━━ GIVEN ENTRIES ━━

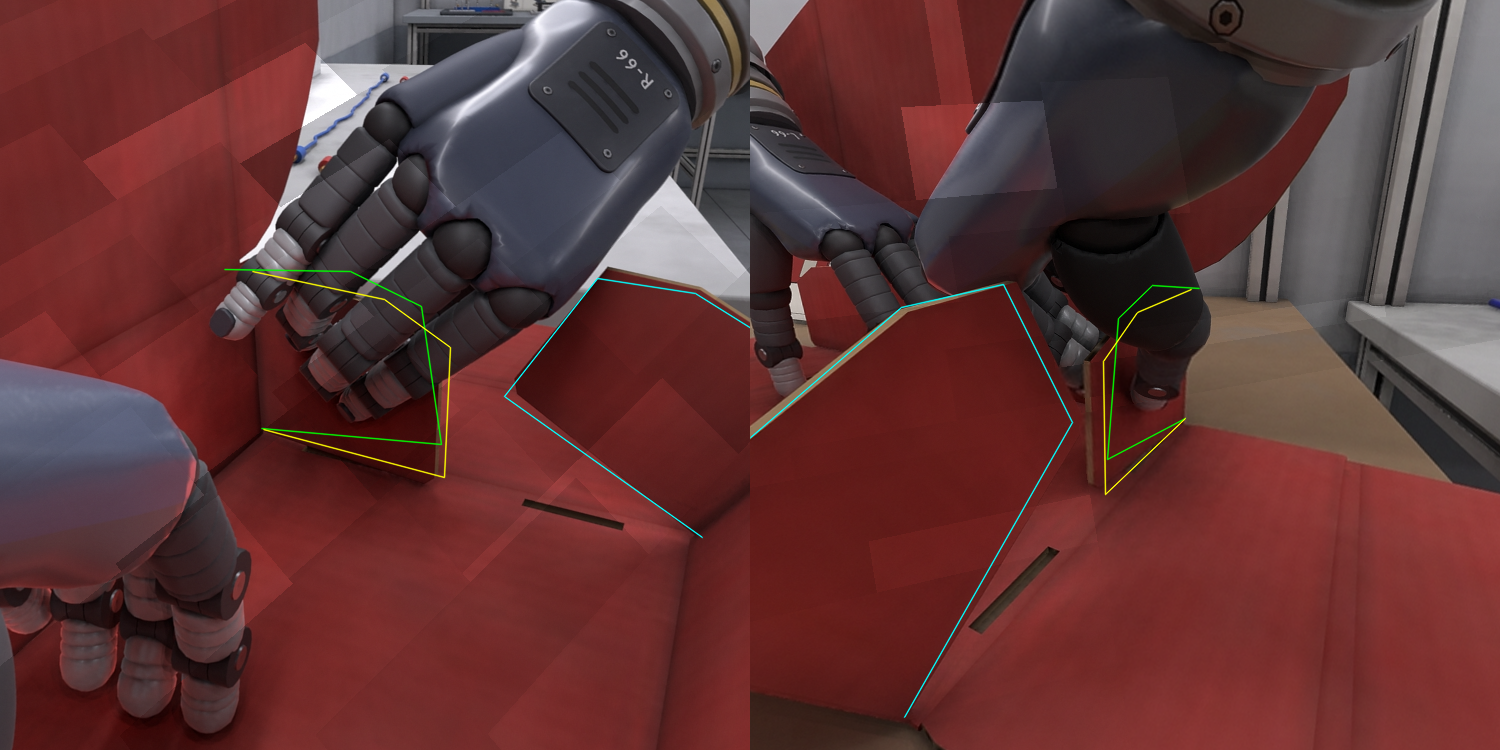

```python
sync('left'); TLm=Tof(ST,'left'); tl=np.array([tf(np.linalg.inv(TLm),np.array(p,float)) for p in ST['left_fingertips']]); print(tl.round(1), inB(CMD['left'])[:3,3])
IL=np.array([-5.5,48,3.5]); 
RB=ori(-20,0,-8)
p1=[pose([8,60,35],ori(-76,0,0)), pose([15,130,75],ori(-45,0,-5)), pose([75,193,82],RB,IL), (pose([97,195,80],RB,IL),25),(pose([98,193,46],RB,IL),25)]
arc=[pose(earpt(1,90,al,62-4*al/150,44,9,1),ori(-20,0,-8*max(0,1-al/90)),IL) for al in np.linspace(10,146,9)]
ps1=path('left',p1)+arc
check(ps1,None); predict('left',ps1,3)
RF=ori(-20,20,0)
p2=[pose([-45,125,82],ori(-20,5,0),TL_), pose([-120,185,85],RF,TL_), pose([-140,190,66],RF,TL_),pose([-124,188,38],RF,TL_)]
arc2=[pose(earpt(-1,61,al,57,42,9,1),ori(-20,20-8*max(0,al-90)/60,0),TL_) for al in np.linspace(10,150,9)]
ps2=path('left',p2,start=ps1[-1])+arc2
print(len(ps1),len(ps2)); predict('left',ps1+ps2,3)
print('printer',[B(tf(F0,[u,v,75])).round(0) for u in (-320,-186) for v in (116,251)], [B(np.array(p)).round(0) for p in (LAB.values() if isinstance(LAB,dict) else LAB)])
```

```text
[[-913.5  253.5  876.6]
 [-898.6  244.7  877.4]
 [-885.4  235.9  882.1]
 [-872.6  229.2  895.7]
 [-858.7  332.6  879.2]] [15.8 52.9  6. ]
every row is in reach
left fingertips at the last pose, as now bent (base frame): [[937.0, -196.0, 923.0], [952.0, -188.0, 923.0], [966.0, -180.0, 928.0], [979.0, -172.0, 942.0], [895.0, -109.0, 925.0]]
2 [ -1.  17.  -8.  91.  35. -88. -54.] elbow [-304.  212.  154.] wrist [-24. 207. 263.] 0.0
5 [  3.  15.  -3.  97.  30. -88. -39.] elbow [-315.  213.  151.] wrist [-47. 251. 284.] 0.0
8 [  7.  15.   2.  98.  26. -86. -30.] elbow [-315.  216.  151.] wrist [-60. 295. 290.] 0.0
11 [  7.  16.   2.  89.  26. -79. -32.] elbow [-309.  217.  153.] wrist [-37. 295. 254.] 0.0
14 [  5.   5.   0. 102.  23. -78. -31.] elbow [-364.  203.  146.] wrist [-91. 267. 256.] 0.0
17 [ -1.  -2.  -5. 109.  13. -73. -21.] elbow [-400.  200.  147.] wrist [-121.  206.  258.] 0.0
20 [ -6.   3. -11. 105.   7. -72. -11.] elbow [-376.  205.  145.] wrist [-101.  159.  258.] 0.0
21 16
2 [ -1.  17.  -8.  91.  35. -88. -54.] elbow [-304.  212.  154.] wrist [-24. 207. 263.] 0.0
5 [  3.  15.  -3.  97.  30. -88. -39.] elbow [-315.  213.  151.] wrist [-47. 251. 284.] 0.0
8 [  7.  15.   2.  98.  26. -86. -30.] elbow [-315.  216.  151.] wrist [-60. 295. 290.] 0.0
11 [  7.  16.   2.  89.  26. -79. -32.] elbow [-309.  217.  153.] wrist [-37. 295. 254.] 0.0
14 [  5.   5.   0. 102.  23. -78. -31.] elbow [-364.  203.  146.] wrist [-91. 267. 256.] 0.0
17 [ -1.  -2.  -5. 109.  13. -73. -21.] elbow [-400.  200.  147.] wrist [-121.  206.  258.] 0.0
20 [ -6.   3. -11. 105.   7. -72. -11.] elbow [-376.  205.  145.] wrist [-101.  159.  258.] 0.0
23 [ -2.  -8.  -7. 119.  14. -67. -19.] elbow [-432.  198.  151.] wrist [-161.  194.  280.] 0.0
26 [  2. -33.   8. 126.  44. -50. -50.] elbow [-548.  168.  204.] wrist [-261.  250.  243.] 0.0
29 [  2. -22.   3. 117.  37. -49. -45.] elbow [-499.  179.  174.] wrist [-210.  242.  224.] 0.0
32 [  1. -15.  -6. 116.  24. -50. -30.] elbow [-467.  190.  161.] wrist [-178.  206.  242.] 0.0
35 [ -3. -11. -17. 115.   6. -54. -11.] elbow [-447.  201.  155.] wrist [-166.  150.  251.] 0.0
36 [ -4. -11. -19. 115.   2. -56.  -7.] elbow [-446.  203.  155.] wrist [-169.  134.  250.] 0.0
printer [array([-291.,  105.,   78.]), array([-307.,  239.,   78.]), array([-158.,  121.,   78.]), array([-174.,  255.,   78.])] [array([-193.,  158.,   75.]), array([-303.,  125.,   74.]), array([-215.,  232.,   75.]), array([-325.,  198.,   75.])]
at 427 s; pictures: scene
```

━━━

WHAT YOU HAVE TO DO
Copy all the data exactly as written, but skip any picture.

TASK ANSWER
```python
sync('left'); TLm=Tof(ST,'left'); tl=np.array([tf(np.linalg.inv(TLm),np.array(p,float)) for p in ST['left_fingertips']]); print(tl.round(1), inB(CMD['left'])[:3,3])
IL=np.array([-5.5,48,3.5]); 
RB=ori(-20,0,-8)
p1=[pose([8,60,35],ori(-76,0,0)), pose([15,130,75],ori(-45,0,-5)), pose([75,193,82],RB,IL), (pose([97,195,80],RB,IL),25),(pose([98,193,46],RB,IL),25)]
arc=[pose(earpt(1,90,al,62-4*al/150,44,9,1),ori(-20,0,-8*max(0,1-al/90)),IL) for al in np.linspace(10,146,9)]
ps1=path('left',p1)+arc
check(ps1,None); predict('left',ps1,3)
RF=ori(-20,20,0)
p2=[pose([-45,125,82],ori(-20,5,0),TL_), pose([-120,185,85],RF,TL_), pose([-140,190,66],RF,TL_),pose([-124,188,38],RF,TL_)]
arc2=[pose(earpt(-1,61,al,57,42,9,1),ori(-20,20-8*max(0,al-90)/60,0),TL_) for al in np.linspace(10,150,9)]
ps2=path('left',p2,start=ps1[-1])+arc2
print(len(ps1),len(ps2)); predict('left',ps1+ps2,3)
print('printer',[B(tf(F0,[u,v,75])).round(0) for u in (-320,-186) for v in (116,251)], [B(np.array(p)).round(0) for p in (LAB.values() if isinstance(LAB,dict) else LAB)])
```

```text
[[-913.5  253.5  876.6]
 [-898.6  244.7  877.4]
 [-885.4  235.9  882.1]
 [-872.6  229.2  895.7]
 [-858.7  332.6  879.2]] [15.8 52.9  6. ]
every row is in reach
left fingertips at the last pose, as now bent (base frame): [[937.0, -196.0, 923.0], [952.0, -188.0, 923.0], [966.0, -180.0, 928.0], [979.0, -172.0, 942.0], [895.0, -109.0, 925.0]]
2 [ -1.  17.  -8.  91.  35. -88. -54.] elbow [-304.  212.  154.] wrist [-24. 207. 263.] 0.0
5 [  3.  15.  -3.  97.  30. -88. -39.] elbow [-315.  213.  151.] wrist [-47. 251. 284.] 0.0
8 [  7.  15.   2.  98.  26. -86. -30.] elbow [-315.  216.  151.] wrist [-60. 295. 290.] 0.0
11 [  7.  16.   2.  89.  26. -79. -32.] elbow [-309.  217.  153.] wrist [-37. 295. 254.] 0.0
14 [  5.   5.   0. 102.  23. -78. -31.] elbow [-364.  203.  146.] wrist [-91. 267. 256.] 0.0
17 [ -1.  -2.  -5. 109.  13. -73. -21.] elbow [-400.  200.  147.] wrist [-121.  206.  258.] 0.0
20 [ -6.   3. -11. 105.   7. -72. -11.] elbow [-376.  205.  145.] wrist [-101.  159.  258.] 0.0
21 16
2 [ -1.  17.  -8.  91.  35. -88. -54.] elbow [-304.  212.  154.] wrist [-24. 207. 263.] 0.0
5 [  3.  15.  -3.  97.  30. -88. -39.] elbow [-315.  213.  151.] wrist [-47. 251. 284.] 0.0
8 [  7.  15.   2.  98.  26. -86. -30.] elbow [-315.  216.  151.] wrist [-60. 295. 290.] 0.0
11 [  7.  16.   2.  89.  26. -79. -32.] elbow [-309.  217.  153.] wrist [-37. 295. 254.] 0.0
14 [  5.   5.   0. 102.  23. -78. -31.] elbow [-364.  203.  146.] wrist [-91. 267. 256.] 0.0
17 [ -1.  -2.  -5. 109.  13. -73. -21.] elbow [-400.  200.  147.] wrist [-121.  206.  258.] 0.0
20 [ -6.   3. -11. 105.   7. -72. -11.] elbow [-376.  205.  145.] wrist [-101.  159.  258.] 0.0
23 [ -2.  -8.  -7. 119.  14. -67. -19.] elbow [-432.  198.  151.] wrist [-161.  194.  280.] 0.0
26 [  2. -33.   8. 126.  44. -50. -50.] elbow [-548.  168.  204.] wrist [-261.  250.  243.] 0.0
29 [  2. -22.   3. 117.  37. -49. -45.] elbow [-499.  179.  174.] wrist [-210.  242.  224.] 0.0
32 [  1. -15.  -6. 116.  24. -50. -30.] elbow [-467.  190.  161.] wrist [-178.  206.  242.] 0.0
35 [ -3. -11. -17. 115.   6. -54. -11.] elbow [-447.  201.  155.] wrist [-166.  150.  251.] 0.0
36 [ -4. -11. -19. 115.   2. -56.  -7.] elbow [-446.  203.  155.] wrist [-169.  134.  250.] 0.0
printer [array([-291.,  105.,   78.]), array([-307.,  239.,   78.]), array([-158.,  121.,   78.]), array([-174.,  255.,   78.])] [array([-193.,  158.,   75.]), array([-303.,  125.,   74.]), array([-215.,  232.,   75.]), array([-325.,  198.,   75.])]
at 427 s; pictures: scene
```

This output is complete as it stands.